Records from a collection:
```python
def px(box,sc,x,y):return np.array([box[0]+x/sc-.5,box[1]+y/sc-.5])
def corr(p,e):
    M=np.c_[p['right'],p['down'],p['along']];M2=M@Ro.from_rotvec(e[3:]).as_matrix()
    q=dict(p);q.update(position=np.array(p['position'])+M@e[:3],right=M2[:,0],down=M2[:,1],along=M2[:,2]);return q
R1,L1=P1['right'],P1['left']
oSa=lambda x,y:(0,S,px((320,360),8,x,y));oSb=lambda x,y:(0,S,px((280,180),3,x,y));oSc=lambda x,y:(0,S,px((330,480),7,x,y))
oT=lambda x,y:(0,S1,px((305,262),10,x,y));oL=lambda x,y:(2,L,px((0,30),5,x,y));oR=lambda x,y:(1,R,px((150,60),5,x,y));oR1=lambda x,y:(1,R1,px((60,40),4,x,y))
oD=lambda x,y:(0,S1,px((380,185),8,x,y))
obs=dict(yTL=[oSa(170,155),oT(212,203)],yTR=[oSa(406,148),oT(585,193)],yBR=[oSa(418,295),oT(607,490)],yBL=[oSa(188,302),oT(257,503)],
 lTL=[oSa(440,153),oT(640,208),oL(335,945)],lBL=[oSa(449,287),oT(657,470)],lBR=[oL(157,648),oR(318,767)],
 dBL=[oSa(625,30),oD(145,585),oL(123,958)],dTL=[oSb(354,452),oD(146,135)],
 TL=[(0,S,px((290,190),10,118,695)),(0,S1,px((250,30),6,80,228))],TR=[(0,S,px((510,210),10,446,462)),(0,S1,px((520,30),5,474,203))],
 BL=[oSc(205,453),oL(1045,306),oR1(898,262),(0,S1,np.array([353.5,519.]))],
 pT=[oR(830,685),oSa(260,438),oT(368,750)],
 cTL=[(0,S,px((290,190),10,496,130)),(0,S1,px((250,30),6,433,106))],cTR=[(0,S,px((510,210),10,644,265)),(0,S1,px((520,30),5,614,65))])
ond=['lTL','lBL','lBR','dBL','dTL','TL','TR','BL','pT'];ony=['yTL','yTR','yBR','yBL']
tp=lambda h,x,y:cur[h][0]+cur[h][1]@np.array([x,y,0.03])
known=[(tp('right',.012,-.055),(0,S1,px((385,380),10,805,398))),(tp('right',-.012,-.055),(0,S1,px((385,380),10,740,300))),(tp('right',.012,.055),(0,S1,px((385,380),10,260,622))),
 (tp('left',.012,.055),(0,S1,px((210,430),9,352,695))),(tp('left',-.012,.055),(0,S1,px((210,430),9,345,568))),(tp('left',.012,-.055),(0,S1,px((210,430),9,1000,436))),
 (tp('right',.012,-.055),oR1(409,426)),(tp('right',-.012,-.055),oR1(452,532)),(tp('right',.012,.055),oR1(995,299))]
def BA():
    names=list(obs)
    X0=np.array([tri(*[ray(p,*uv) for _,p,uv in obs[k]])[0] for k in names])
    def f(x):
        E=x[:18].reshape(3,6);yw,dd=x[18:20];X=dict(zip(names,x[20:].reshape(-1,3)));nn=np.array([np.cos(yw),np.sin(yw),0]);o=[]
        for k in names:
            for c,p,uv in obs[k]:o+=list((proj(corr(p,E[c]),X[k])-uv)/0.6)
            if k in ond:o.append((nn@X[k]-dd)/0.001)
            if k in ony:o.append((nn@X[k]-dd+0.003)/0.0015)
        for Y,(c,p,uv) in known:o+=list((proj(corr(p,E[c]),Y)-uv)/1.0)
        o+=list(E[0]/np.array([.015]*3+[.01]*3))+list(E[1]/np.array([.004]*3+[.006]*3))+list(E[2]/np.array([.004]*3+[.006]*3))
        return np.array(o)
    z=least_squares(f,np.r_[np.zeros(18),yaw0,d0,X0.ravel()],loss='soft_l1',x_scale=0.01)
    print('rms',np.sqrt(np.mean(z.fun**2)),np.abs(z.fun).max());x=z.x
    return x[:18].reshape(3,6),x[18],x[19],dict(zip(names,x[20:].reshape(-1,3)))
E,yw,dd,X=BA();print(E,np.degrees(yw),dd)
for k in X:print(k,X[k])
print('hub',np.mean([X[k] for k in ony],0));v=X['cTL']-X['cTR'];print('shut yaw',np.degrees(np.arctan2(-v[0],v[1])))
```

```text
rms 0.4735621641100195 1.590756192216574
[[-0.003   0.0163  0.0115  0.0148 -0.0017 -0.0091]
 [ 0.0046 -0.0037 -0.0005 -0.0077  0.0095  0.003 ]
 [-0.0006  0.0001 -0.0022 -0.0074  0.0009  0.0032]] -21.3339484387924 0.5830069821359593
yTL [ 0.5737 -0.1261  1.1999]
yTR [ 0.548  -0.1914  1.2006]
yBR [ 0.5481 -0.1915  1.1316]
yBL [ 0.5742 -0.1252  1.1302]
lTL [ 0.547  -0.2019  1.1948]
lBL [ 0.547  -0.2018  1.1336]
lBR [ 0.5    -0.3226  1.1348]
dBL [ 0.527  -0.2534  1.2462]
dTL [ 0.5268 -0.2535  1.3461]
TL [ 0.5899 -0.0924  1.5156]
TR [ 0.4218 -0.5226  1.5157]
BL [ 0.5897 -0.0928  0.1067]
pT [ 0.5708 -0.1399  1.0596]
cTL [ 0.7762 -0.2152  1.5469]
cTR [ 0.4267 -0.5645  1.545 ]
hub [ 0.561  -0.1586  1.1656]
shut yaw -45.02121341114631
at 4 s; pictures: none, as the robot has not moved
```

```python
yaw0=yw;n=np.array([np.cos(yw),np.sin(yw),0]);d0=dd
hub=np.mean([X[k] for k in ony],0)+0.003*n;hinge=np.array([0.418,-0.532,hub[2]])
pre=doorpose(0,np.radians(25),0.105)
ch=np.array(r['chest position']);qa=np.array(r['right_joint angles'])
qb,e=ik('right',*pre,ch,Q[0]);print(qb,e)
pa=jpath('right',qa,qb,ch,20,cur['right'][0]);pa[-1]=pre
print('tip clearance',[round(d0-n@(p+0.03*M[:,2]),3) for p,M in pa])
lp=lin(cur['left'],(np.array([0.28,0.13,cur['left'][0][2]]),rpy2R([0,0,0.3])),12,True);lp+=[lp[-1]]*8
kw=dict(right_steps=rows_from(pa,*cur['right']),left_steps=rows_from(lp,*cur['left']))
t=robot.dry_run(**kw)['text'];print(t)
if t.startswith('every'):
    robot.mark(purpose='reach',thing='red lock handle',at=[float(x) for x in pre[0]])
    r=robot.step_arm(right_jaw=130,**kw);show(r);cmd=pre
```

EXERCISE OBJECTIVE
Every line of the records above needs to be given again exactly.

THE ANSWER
```python
def px(box,sc,x,y):return np.array([box[0]+x/sc-.5,box[1]+y/sc-.5])
def corr(p,e):
    M=np.c_[p['right'],p['down'],p['along']];M2=M@Ro.from_rotvec(e[3:]).as_matrix()
    q=dict(p);q.update(position=np.array(p['position'])+M@e[:3],right=M2[:,0],down=M2[:,1],along=M2[:,2]);return q
R1,L1=P1['right'],P1['left']
oSa=lambda x,y:(0,S,px((320,360),8,x,y));oSb=lambda x,y:(0,S,px((280,180),3,x,y));oSc=lambda x,y:(0,S,px((330,480),7,x,y))
oT=lambda x,y:(0,S1,px((305,262),10,x,y));oL=lambda x,y:(2,L,px((0,30),5,x,y));oR=lambda x,y:(1,R,px((150,60),5,x,y));oR1=lambda x,y:(1,R1,px((60,40),4,x,y))
oD=lambda x,y:(0,S1,px((380,185),8,x,y))
obs=dict(yTL=[oSa(170,155),oT(212,203)],yTR=[oSa(406,148),oT(585,193)],yBR=[oSa(418,295),oT(607,490)],yBL=[oSa(188,302),oT(257,503)],
 lTL=[oSa(440,153),oT(640,208),oL(335,945)],lBL=[oSa(449,287),oT(657,470)],lBR=[oL(157,648),oR(318,767)],
 dBL=[oSa(625,30),oD(145,585),oL(123,958)],dTL=[oSb(354,452),oD(146,135)],
 TL=[(0,S,px((290,190),10,118,695)),(0,S1,px((250,30),6,80,228))],TR=[(0,S,px((510,210),10,446,462)),(0,S1,px((520,30),5,474,203))],
 BL=[oSc(205,453),oL(1045,306),oR1(898,262),(0,S1,np.array([353.5,519.]))],
 pT=[oR(830,685),oSa(260,438),oT(368,750)],
 cTL=[(0,S,px((290,190),10,496,130)),(0,S1,px((250,30),6,433,106))],cTR=[(0,S,px((510,210),10,644,265)),(0,S1,px((520,30),5,614,65))])
ond=['lTL','lBL','lBR','dBL','dTL','TL','TR','BL','pT'];ony=['yTL','yTR','yBR','yBL']
tp=lambda h,x,y:cur[h][0]+cur[h][1]@np.array([x,y,0.03])
known=[(tp('right',.012,-.055),(0,S1,px((385,380),10,805,398))),(tp('right',-.012,-.055),(0,S1,px((385,380),10,740,300))),(tp('right',.012,.055),(0,S1,px((385,380),10,260,622))),
 (tp('left',.012,.055),(0,S1,px((210,430),9,352,695))),(tp('left',-.012,.055),(0,S1,px((210,430),9,345,568))),(tp('left',.012,-.055),(0,S1,px((210,430),9,1000,436))),
 (tp('right',.012,-.055),oR1(409,426)),(tp('right',-.012,-.055),oR1(452,532)),(tp('right',.012,.055),oR1(995,299))]
def BA():
    names=list(obs)
    X0=np.array([tri(*[ray(p,*uv) for _,p,uv in obs[k]])[0] for k in names])
    def f(x):
        E=x[:18].reshape(3,6);yw,dd=x[18:20];X=dict(zip(names,x[20:].reshape(-1,3)));nn=np.array([np.cos(yw),np.sin(yw),0]);o=[]
        for k in names:
            for c,p,uv in obs[k]:o+=list((proj(corr(p,E[c]),X[k])-uv)/0.6)
            if k in ond:o.append((nn@X[k]-dd)/0.001)
            if k in ony:o.append((nn@X[k]-dd+0.003)/0.0015)
        for Y,(c,p,uv) in known:o+=list((proj(corr(p,E[c]),Y)-uv)/1.0)
        o+=list(E[0]/np.array([.015]*3+[.01]*3))+list(E[1]/np.array([.004]*3+[.006]*3))+list(E[2]/np.array([.004]*3+[.006]*3))
        return np.array(o)
    z=least_squares(f,np.r_[np.zeros(18),yaw0,d0,X0.ravel()],loss='soft_l1',x_scale=0.01)
    print('rms',np.sqrt(np.mean(z.fun**2)),np.abs(z.fun).max());x=z.x
    return x[:18].reshape(3,6),x[18],x[19],dict(zip(names,x[20:].reshape(-1,3)))
E,yw,dd,X=BA();print(E,np.degrees(yw),dd)
for k in X:print(k,X[k])
print('hub',np.mean([X[k] for k in ony],0));v=X['cTL']-X['cTR'];print('shut yaw',np.degrees(np.arctan2(-v[0],v[1])))
```

```text
rms 0.4735621641100195 1.590756192216574
[[-0.003   0.0163  0.0115  0.0148 -0.0017 -0.0091]
 [ 0.0046 -0.0037 -0.0005 -0.0077  0.0095  0.003 ]
 [-0.0006  0.0001 -0.0022 -0.0074  0.0009  0.0032]] -21.3339484387924 0.5830069821359593
yTL [ 0.5737 -0.1261  1.1999]
yTR [ 0.548  -0.1914  1.2006]
yBR [ 0.5481 -0.1915  1.1316]
yBL [ 0.5742 -0.1252  1.1302]
lTL [ 0.547  -0.2019  1.1948]
lBL [ 0.547  -0.2018  1.1336]
lBR [ 0.5    -0.3226  1.1348]
dBL [ 0.527  -0.2534  1.2462]
dTL [ 0.5268 -0.2535  1.3461]
TL [ 0.5899 -0.0924  1.5156]
TR [ 0.4218 -0.5226  1.5157]
BL [ 0.5897 -0.0928  0.1067]
pT [ 0.5708 -0.1399  1.0596]
cTL [ 0.7762 -0.2152  1.5469]
cTR [ 0.4267 -0.5645  1.545 ]
hub [ 0.561  -0.1586  1.1656]
shut yaw -45.02121341114631
at 4 s; pictures: none, as the robot has not moved
```

```python
yaw0=yw;n=np.array([np.cos(yw),np.sin(yw),0]);d0=dd
hub=np.mean([X[k] for k in ony],0)+0.003*n;hinge=np.array([0.418,-0.532,hub[2]])
pre=doorpose(0,np.radians(25),0.105)
ch=np.array(r['chest position']);qa=np.array(r['right_joint angles'])
qb,e=ik('right',*pre,ch,Q[0]);print(qb,e)
pa=jpath('right',qa,qb,ch,20,cur['right'][0]);pa[-1]=pre
print('tip clearance',[round(d0-n@(p+0.03*M[:,2]),3) for p,M in pa])
lp=lin(cur['left'],(np.array([0.28,0.13,cur['left'][0][2]]),rpy2R([0,0,0.3])),12,True);lp+=[lp[-1]]*8
kw=dict(right_steps=rows_from(pa,*cur['right']),left_steps=rows_from(lp,*cur['left']))
t=robot.dry_run(**kw)['text'];print(t)
if t.startswith('every'):
    robot.mark(purpose='reach',thing='red lock handle',at=[float(x) for x in pre[0]])
    r=robot.step_arm(right_jaw=130,**kw);show(r);cmd=pre
```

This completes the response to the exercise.